Two common heuristics/biases that can sometimes lead to premature closure are the availability and anchoring biases. Availability bias means that the diagnoses easily thought of—and often most recent in the memory—are more likely to be assigned to a patient problem. The diagnosis of pulmonary embolism would be more “available” in a patient with fever, dyspnea, and normal CXR, especially if the clinician recently had seen a patient with PE. Anchoring bias occurs when early information is relied upon to make clinical judgments and the clinician fixates on a diagnosis despite acquiring additional or contrary information. For example, a clinician may rely upon a diagnosis of CAP based on the sign-out from a colleague, despite the one-month history of symptoms, rather than broadening the differential.
Clinician-focused methods to reduce diagnostic errors. Multiple methods exist that may mitigate diagnostic errors, although definitive proof of their value is still lacking, owing to the difficulty involved in studying such errors due to the multitude of causes.4 In our opinion, building a mental database of illness scripts by reading and seeing patients, as well as being metacognitive, are the best methods for individual clinicians to use to reduce their errors (see “deliberate practice” below).
Metacognition, or thinking about one’s thinking, is another method of reducing errors and can be characterized by “reflection in action” (reflection in real time) and “reflection on action” (reflection after an event).5 For example, taking a few moments at the end of a week on clinical service to reflect on the hospital course and diagnostic paths of the most complex patient presentations (reflection on action) is an exercise used to reduce errors.

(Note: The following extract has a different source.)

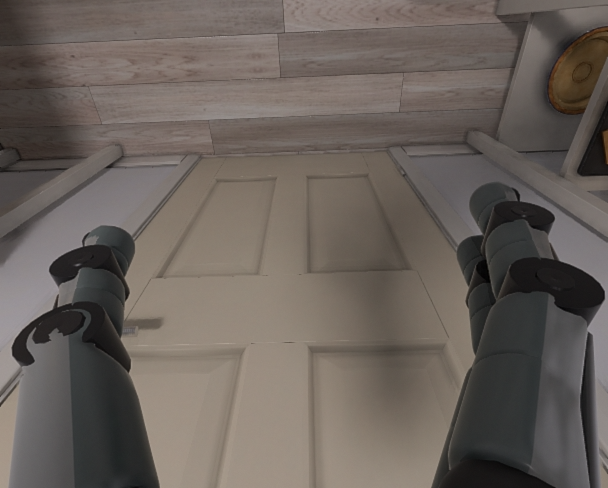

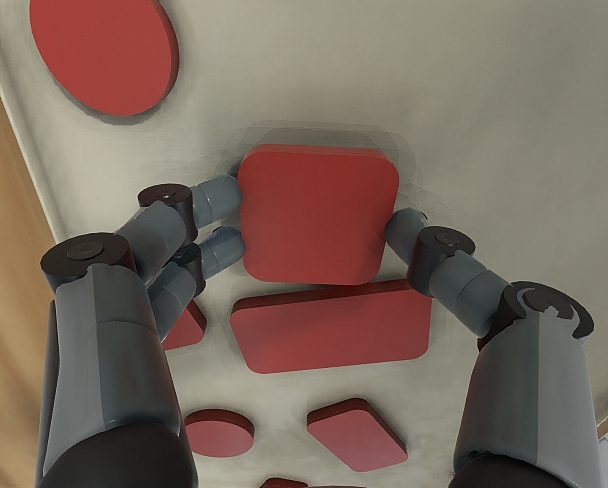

For reflection in action, a clinician may pause when confronted with paradoxical findings for a current patient’s presentation (e.g. elevated jugular veinous pressure and crackles on exam but normal b-type natriuretic peptide), and “think aloud” (see below) to ensure he or she is processing all of the appropriate elements of the case.5
In the case presented above, the time course might have initiated reflection into erroneous decision-making at the moment the clinician thought that CAP was a possibility (reflection in action). Although direct evidence is inconclusive as to whether these techniques improve diagnostic accuracy, engaging in metacognitive exercises remains a cornerstone of seasoned clinical reasoning experts.6
Teaching and Learning Principles
Making a commitment. During a patient presentation, it is often helpful to ask a learner to develop a two- to four-item prioritized differential diagnosis list based on likelihood and/or lethality. Have the learner describe which diagnosis is most likely (i.e., the working diagnosis), in addition to the reasons “for” or “against” certain hypotheses. Once the diagnosis has been determined, combine commitment with an exercise in metacognition by asking the learner, “Why do you think that your initial diagnosis of Q-fever was incorrect?” Clinical educators may then follow up with teaching pearls and their approach to this type of case (see Table 1).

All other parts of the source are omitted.